Блу быстро прижала к груди журнал и направилась к двери в конце коридора, выкрашенной в красный цвет. По дороге она должна была пройти мимо Телефонной/Швейной/Кошачий Комнат и отчаянное сражение за ванную. Комната за красной дверью принадлежала Персефоне, одной из двух лучших подруг Моры. Дверь была приоткрыта, но Блу, тем не менее, тихонько постучалась. Персефона была плохой, но жизнедеятельной засоней; её полуночные выкрики и ночное шарканье ног, гарантировали, что ей никогда не придется делить с кем-нибудь комнату. И это так же означало, что она могла спать когда ей заблагорассудиться и Блу не хотелось её будить.

Персефона тоненьким голоском с придыханием, сказала:

– Доступно. То есть открыто.

Толкнув дверь, Блу обнаружила Персефону, сидящей за карточным столом, около окна.
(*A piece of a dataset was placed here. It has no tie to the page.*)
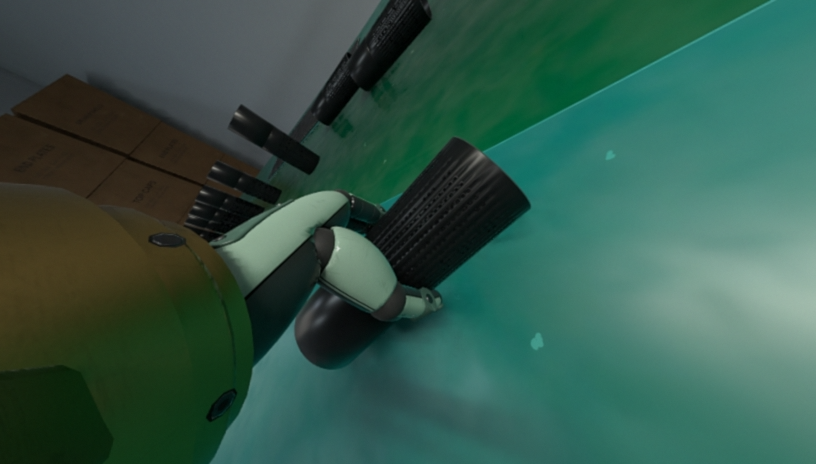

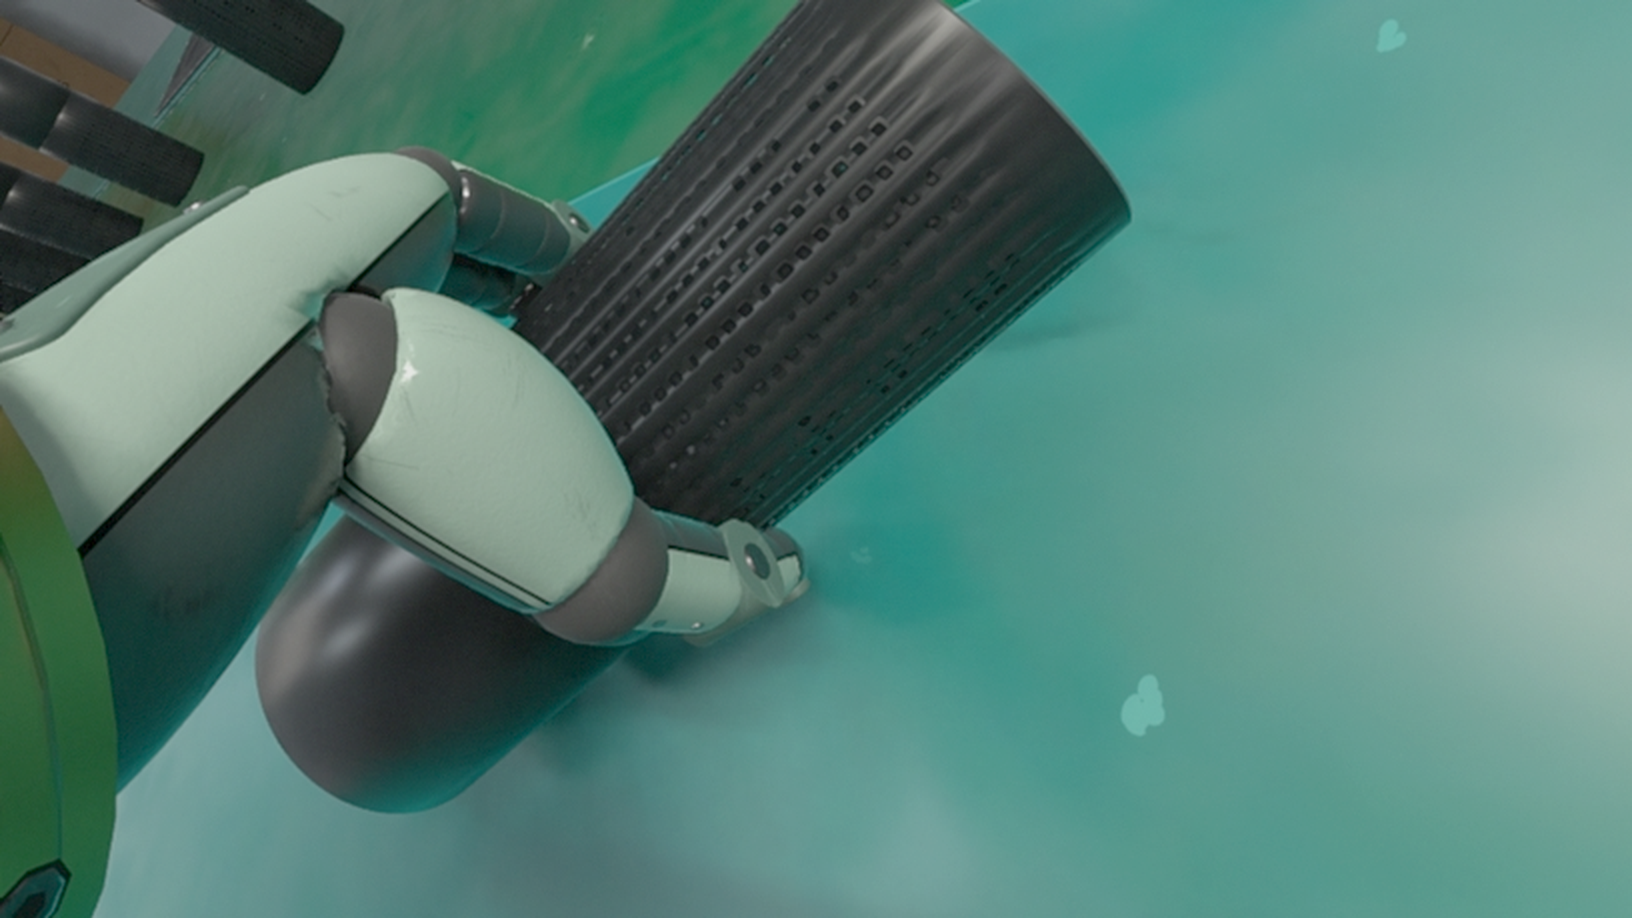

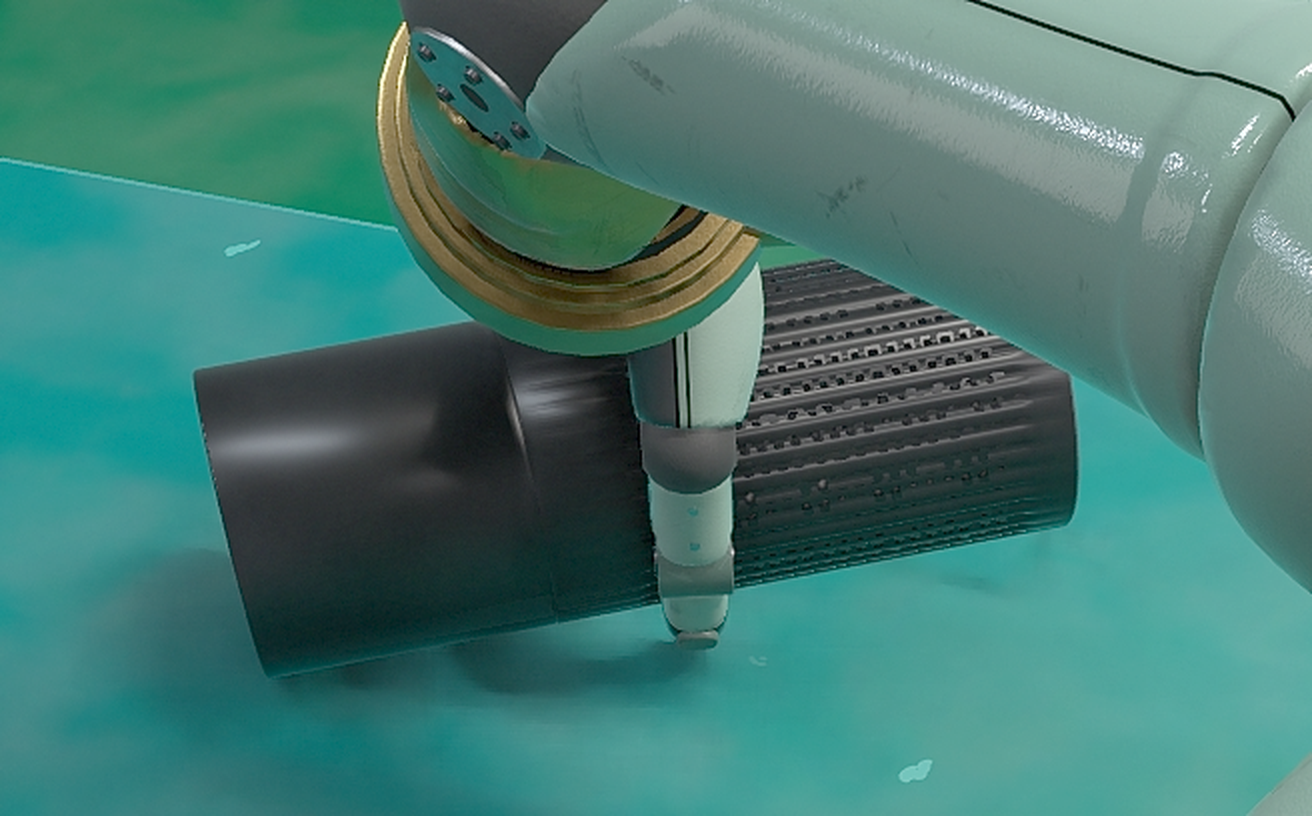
Сразу же и чаще всего люди припоминали персефонины волосы: длинная, волнистая светлая грива, которая струилась по спине, доставая до её бедер. Если им довелось увидеть её волосы, они порой и припоминали её платья – тщательно продуманные, созданные из лёгкого тонкого материала или чудаковатые комбинезоны. И если они прошли мимо всего этого, их бы не на шутку растревожили её глаза, истинно зеркальная чернота, со зрачками скрытыми во тьме.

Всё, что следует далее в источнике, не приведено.